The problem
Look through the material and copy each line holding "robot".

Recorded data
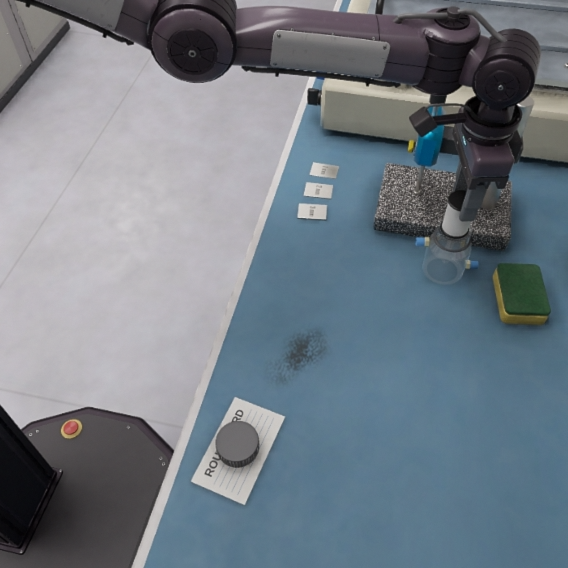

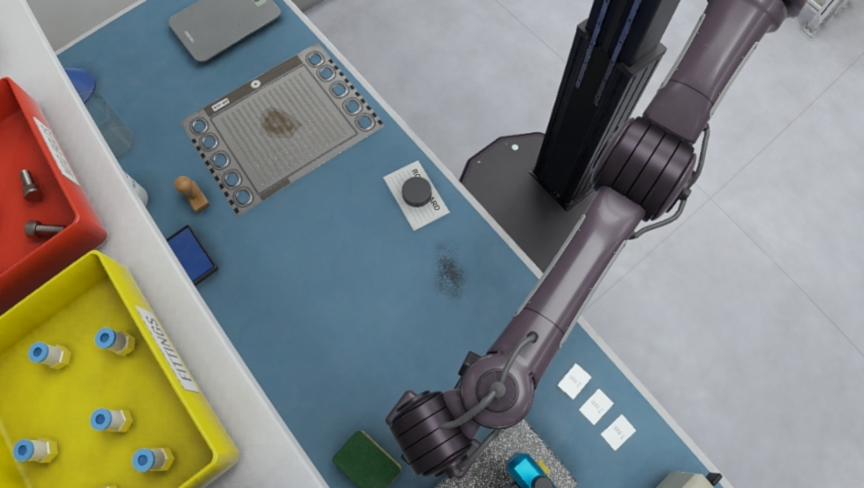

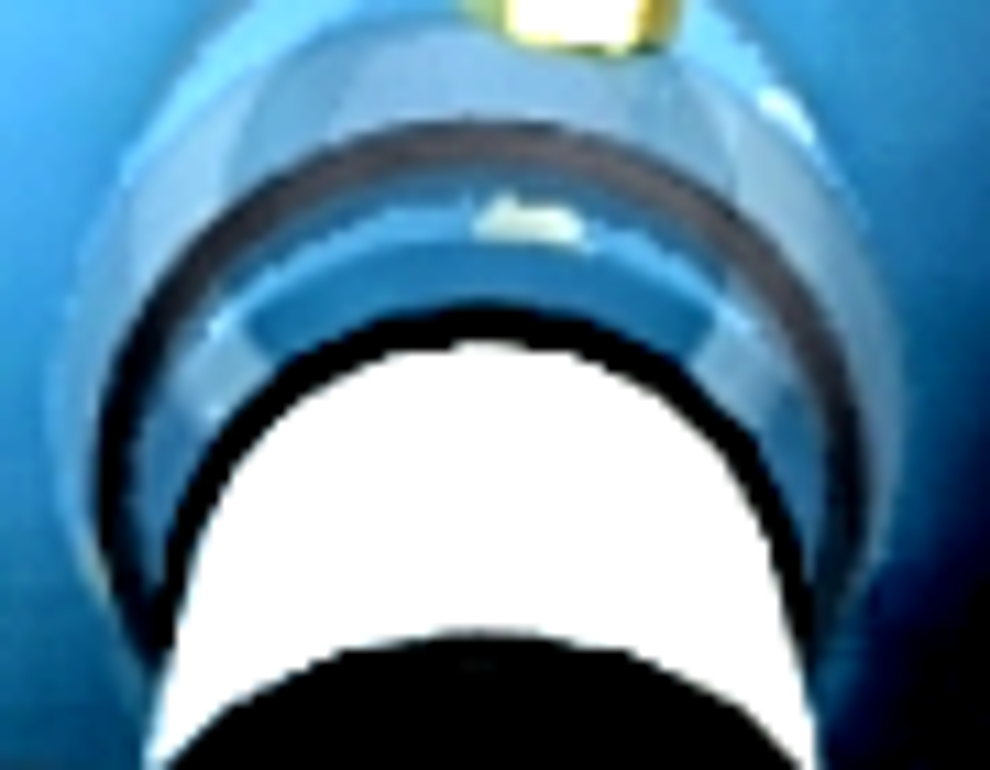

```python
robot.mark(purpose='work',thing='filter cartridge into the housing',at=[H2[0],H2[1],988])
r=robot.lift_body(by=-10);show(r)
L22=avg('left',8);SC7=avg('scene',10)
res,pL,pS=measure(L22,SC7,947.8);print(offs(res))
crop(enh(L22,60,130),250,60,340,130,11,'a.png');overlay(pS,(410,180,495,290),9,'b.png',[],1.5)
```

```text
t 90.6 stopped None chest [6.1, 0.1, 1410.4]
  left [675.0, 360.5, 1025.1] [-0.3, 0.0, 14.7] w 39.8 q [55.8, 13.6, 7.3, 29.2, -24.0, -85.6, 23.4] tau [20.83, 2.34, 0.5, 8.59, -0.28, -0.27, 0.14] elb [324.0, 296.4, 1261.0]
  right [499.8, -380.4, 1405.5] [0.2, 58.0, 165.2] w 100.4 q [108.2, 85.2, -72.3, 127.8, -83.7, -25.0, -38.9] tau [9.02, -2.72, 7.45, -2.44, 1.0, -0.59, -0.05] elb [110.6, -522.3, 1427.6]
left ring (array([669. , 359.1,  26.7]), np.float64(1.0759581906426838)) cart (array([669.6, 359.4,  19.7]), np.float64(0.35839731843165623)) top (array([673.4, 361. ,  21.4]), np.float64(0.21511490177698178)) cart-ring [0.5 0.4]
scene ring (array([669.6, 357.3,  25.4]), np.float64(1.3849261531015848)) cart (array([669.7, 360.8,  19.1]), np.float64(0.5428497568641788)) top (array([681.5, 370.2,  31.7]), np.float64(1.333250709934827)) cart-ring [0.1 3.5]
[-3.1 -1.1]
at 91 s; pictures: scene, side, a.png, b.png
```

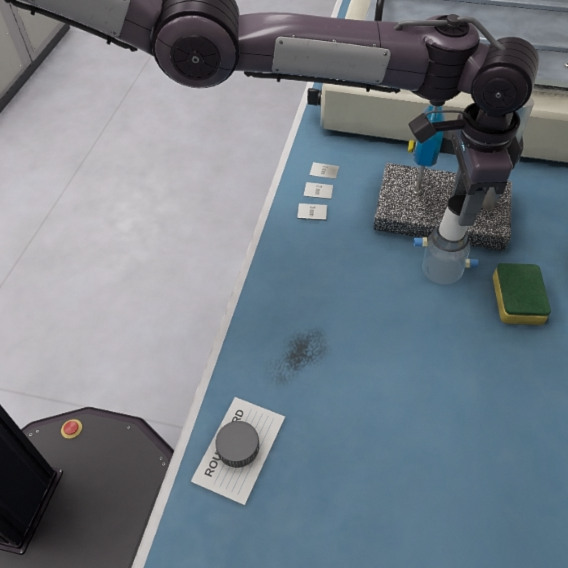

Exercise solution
robot.mark(purpose='work',thing='filter cartridge into the housing',at=[H2[0],H2[1],988])
r=robot.lift_body(by=-10);show(r)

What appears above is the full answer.